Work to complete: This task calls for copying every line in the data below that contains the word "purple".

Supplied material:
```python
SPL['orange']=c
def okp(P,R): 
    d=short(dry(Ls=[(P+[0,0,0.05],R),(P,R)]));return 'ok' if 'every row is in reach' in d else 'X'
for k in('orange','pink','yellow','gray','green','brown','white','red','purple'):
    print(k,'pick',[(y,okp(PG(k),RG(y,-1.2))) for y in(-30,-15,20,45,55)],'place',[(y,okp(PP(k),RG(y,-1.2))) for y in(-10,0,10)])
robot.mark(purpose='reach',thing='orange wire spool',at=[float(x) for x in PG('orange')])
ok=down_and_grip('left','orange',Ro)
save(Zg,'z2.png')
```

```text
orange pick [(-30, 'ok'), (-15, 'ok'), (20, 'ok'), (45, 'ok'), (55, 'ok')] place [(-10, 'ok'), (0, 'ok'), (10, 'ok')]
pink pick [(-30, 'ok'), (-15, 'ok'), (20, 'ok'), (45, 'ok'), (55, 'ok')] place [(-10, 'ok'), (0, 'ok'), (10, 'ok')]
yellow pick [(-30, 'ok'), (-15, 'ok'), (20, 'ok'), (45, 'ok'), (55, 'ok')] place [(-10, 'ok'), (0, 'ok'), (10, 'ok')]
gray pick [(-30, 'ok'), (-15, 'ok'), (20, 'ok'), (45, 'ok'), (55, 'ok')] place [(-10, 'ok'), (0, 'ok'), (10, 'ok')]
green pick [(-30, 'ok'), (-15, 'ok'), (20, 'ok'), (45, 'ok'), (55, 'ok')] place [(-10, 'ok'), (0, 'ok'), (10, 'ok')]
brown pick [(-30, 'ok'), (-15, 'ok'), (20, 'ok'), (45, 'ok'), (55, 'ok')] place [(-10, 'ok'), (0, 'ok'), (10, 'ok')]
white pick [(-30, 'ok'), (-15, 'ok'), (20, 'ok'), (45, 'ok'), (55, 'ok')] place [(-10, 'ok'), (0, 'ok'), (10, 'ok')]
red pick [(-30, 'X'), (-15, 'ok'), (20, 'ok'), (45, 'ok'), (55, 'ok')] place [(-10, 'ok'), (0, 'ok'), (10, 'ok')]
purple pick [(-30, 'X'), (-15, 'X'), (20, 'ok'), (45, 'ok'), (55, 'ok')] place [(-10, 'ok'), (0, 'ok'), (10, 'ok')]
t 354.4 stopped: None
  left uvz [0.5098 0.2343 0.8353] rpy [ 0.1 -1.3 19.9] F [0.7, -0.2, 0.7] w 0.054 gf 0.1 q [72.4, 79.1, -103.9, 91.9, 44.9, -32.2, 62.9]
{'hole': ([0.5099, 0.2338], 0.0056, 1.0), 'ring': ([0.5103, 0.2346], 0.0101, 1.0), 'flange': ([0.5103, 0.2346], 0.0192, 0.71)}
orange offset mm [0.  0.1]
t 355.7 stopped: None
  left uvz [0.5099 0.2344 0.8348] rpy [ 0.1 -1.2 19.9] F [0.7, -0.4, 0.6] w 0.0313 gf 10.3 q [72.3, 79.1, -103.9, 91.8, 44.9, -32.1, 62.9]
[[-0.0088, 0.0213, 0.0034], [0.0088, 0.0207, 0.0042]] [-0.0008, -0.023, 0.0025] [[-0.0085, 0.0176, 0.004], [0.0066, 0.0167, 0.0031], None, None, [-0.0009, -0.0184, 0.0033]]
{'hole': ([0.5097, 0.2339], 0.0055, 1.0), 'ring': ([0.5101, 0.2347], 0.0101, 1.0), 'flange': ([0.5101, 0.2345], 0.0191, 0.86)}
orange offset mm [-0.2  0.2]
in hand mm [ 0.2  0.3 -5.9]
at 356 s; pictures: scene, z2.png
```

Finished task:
for k in('orange','pink','yellow','gray','green','brown','white','red','purple'):
purple pick [(-30, 'X'), (-15, 'X'), (20, 'ok'), (45, 'ok'), (55, 'ok')] place [(-10, 'ok'), (0, 'ok'), (10, 'ok')]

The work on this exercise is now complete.